The notion that the U.S. would even consider reneging on commitments made to refugees and green card holders is a permanent scar on the country’s credibility. If, for even just 90 days, the American government uses religious conviction as part of its decision-making process regarding who can or can’t enter the country, suspicions about our national character will long outlast Trump’s presidency.

Likewise, law enforcement officers who revel in the impunity Trump offers them will be with us for years after he’s gone. It might be a stretch to say that the rule of law broke down within 10 days of Trump taking the oath of office, but not by much, and 10 days is a very small amount of time. To the extent that the damage the order inflicted on the organs of democracy was limited, it was mitigated, in the words of the legal writer Benjamin Wittes, “chiefly—and perhaps only—by the astonishing incompetence of its drafting and construction.” This left a nakedly bigoted and quite possibly unconstitutional policy more exposed to immediate legal challenge than it otherwise might have been.

These are the unsettling projected consequences of just one heedless, power-mad action, but there’s every reason to believe similar depredations are to come. The Washington Post has reported that the administration sought input on the order from Trump’s designated attorney general, Jeff Sessions. Should the Alabama senator be confirmed as expected, he will have enormous influence over the executive actions Trump takes and every intention of turning a blind eye to Trump’s lawlessness.

The Sessions Justice Department will likewise oversee a witch hunt Trump has ordered into voter impersonation fraud in states Hillary Clinton won. Vice President Mike Pence told Republican members of Congress that the administration will “initiate a full evaluation of voting rolls in the country and the overall integrity of our voting system in the wake of this past election,” after which Sessions could feasibly attempt to purge legally registered voters in Democratic precincts.

Trump is questioning the legitimacy of an election he won, to claim more public backing than voters gave him.

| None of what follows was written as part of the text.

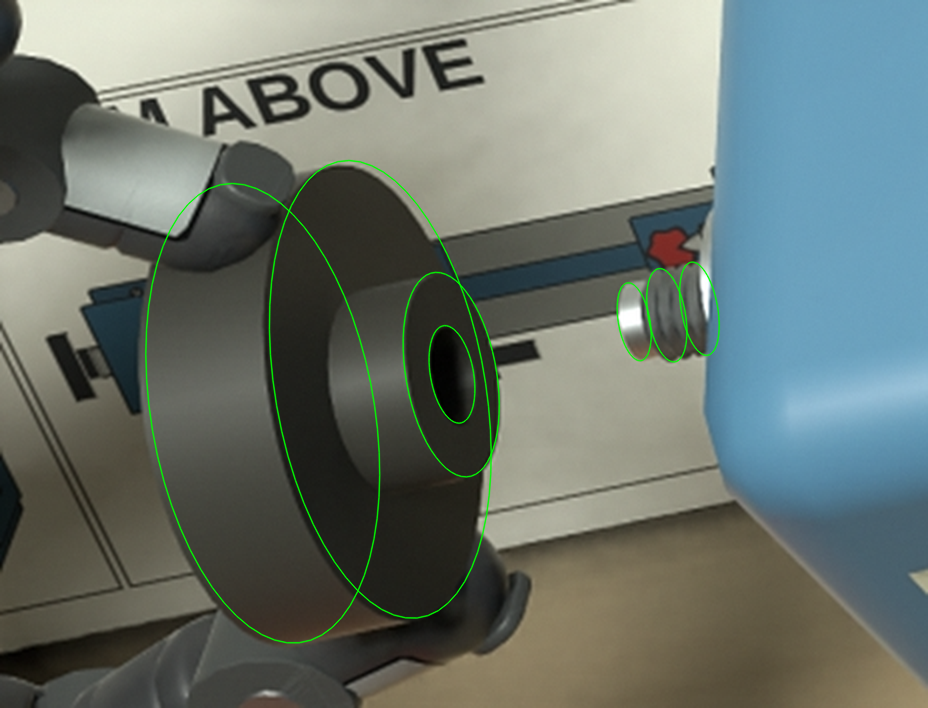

Should the groundswell of opposition to his presidency sustain itself through his first term, and cost him a bid for reelection, it is easy to imagine him calling the validity of the returns into question and refusing to initiate a transition process. That Trump managed to win this election despite a huge popular vote deficit has both prolonged our reckoning with his threat to the integrity of our democratic elections and given us new reasons to suspect he will make good on that threat.

The danger confronting democracy in the U.S. hasn’t been this great in nearly a century, but despite all this ruin, the situation is not hopeless. The impeachment power is still plenary, even if Republicans are unlikely to invoke it. The 25th Amendment to the constitution empowers the vice president and cabinet to temporarily wrest control of the executive branch away from the president and force the House of Representatives to settle the question of whether he is fit to serve. (Yes, the case for optimism is premised in part on the assumption that Trump is mentally ill.) Irrespective of Congress, this past weekend proved that our democratic and civil society institutions, however flawed and weakened, are still working. Trump did something illegal. Civil libertarians challenged it. Every court agreed with them. The new secretary of Homeland Security responded accordingly.

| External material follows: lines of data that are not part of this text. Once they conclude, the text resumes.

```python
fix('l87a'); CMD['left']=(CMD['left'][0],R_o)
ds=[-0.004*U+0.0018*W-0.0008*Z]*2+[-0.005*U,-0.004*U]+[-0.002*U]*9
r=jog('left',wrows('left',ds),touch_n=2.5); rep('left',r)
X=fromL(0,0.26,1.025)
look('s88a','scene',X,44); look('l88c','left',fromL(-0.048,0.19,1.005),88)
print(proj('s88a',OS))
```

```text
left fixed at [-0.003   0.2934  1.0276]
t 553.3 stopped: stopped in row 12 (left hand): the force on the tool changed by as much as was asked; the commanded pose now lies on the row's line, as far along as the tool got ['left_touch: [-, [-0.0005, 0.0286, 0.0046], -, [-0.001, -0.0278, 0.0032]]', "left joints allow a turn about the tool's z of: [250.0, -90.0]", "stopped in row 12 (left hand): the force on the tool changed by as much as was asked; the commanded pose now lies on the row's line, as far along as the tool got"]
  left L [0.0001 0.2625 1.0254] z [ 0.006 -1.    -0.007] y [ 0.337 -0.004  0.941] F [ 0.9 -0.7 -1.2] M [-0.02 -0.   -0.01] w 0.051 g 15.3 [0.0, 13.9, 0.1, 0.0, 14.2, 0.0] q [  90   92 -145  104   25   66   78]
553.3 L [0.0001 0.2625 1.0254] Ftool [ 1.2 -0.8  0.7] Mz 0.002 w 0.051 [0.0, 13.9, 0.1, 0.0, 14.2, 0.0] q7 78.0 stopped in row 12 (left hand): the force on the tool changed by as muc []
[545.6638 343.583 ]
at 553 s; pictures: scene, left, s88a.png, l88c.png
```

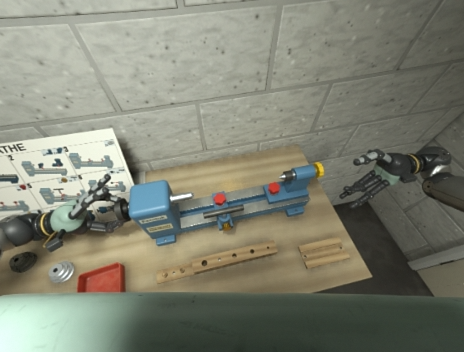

Assuming Trump serves out his first term in its entirety, it’s important to remember that lost esteem can be reclaimed quickly. America was widely despised around the world after eight years of the George W. Bush administration—then voters elected Barack Obama in a landslide, he reversed some of his predecessors worst affronts, and global impressions swiftly changed. Trump won under very unusual circumstances. If he is defeated soundly in 2020, the U.S. would send a strong message to the world that his time in power was an aberration.

But these reminders are small consolation. Almost no presidents are removed from office, and most presidents are reelected. The dispassionate case for pessimism is strong.